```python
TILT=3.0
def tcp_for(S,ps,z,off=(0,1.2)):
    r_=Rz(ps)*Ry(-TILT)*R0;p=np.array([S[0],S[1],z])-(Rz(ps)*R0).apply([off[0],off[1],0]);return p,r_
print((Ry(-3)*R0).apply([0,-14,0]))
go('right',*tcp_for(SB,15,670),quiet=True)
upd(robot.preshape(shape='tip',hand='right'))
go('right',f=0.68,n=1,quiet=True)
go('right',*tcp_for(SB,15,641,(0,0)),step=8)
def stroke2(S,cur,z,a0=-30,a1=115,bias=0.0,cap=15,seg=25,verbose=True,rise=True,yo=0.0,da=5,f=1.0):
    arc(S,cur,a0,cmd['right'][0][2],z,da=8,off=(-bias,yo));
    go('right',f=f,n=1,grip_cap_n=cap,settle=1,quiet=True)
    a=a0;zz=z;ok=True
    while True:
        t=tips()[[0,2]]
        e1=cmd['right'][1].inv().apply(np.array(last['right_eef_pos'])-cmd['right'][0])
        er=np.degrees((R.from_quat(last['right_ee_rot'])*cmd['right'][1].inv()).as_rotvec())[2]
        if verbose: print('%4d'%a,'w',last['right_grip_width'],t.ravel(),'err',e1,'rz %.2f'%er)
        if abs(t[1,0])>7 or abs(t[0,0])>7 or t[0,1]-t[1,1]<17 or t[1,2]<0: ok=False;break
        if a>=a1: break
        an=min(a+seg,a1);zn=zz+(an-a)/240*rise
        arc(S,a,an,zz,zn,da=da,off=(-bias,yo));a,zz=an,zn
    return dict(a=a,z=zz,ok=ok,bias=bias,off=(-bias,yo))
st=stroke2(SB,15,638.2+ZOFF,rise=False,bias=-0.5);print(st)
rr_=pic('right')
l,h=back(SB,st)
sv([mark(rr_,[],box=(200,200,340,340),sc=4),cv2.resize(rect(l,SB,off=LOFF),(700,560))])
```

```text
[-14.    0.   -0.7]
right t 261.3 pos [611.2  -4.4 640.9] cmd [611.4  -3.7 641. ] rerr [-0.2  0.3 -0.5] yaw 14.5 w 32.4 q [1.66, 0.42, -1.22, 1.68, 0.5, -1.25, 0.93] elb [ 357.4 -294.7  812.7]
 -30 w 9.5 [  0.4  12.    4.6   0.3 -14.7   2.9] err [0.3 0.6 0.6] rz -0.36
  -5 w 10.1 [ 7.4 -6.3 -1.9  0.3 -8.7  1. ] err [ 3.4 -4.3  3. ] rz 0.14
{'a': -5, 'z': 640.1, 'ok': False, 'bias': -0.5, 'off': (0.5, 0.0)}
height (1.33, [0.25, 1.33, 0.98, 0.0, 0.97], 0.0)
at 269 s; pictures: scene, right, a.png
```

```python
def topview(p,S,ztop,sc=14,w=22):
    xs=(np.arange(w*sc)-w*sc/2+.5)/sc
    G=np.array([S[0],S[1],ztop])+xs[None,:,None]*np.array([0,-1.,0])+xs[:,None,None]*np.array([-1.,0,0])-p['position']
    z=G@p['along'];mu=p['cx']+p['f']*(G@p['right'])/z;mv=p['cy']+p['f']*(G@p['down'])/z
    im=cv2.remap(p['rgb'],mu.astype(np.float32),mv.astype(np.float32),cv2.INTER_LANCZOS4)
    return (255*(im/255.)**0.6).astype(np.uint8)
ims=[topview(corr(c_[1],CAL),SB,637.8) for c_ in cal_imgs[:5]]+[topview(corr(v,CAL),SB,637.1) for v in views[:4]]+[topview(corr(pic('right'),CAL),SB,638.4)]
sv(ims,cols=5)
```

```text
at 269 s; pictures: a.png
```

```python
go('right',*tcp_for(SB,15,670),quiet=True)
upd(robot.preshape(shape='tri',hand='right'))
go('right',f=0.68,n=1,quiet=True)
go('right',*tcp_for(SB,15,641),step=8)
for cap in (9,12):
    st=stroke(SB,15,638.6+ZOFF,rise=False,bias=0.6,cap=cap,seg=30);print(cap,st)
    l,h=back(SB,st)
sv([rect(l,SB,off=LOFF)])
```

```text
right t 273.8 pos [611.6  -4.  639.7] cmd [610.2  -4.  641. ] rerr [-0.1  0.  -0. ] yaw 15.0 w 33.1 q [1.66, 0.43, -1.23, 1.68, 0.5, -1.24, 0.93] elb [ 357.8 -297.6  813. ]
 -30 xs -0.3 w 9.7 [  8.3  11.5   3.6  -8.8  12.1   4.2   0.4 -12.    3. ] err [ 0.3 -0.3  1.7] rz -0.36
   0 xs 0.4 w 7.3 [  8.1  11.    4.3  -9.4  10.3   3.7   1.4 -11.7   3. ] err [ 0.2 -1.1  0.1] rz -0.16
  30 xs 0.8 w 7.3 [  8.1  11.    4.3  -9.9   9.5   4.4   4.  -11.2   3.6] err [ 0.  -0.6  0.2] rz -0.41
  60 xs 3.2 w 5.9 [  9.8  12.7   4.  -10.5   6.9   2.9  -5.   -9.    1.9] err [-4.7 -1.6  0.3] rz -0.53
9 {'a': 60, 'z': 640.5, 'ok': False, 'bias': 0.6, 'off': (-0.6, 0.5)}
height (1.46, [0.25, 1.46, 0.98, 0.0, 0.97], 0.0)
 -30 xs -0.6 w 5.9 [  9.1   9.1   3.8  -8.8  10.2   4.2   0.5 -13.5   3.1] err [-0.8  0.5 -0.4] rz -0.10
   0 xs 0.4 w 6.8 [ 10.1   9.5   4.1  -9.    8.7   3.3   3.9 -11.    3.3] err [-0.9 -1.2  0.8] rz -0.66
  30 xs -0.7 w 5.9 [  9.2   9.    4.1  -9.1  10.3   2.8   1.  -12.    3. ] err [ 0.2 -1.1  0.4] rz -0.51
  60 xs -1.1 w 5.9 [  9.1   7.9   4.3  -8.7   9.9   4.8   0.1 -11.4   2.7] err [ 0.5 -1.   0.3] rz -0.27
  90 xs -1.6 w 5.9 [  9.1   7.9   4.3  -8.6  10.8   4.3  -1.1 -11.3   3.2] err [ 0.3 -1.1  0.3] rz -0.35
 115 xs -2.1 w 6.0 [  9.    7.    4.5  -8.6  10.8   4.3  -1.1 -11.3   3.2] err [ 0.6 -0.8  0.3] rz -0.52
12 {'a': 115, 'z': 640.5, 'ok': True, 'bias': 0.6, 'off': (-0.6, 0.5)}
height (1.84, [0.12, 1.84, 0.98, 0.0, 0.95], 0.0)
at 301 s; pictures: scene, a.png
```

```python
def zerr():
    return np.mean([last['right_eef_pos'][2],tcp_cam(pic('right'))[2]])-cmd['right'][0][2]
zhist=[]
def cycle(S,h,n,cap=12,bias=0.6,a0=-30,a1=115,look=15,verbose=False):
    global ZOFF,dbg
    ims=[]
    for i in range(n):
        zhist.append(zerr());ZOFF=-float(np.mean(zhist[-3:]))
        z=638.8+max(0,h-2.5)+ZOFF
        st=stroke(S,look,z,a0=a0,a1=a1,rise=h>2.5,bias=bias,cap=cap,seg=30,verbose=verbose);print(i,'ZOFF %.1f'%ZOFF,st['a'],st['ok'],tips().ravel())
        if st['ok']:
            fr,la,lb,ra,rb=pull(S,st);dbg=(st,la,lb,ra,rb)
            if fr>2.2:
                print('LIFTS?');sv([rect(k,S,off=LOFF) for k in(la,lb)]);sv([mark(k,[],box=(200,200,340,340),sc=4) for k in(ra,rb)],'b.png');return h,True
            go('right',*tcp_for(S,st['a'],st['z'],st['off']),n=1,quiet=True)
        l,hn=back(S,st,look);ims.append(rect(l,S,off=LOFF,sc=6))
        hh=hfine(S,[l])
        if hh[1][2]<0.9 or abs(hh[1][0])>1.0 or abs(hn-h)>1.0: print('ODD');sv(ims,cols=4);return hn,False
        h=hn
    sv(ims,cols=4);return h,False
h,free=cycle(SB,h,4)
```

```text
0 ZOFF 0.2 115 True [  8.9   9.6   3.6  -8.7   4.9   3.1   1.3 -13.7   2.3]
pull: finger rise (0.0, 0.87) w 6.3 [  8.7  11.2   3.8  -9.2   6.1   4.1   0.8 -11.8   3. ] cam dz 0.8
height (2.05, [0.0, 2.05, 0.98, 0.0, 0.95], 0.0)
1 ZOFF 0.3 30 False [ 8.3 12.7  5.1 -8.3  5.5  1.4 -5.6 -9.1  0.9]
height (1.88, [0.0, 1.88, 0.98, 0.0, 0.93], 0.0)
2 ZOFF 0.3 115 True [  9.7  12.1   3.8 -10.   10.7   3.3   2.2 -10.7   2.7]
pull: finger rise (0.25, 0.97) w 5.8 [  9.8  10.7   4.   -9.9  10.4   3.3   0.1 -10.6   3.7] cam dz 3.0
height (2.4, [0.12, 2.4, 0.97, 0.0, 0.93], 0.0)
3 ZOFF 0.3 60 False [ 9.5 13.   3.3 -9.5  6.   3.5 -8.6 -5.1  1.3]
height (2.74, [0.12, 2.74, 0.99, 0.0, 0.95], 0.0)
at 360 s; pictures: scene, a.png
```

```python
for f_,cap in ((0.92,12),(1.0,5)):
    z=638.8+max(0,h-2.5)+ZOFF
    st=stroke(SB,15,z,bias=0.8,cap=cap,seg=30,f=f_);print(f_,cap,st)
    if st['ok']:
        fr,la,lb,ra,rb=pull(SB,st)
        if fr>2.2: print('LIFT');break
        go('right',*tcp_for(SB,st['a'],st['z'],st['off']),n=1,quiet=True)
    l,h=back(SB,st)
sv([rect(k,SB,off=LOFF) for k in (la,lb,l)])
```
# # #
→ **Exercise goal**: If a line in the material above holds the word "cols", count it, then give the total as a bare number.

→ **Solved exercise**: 3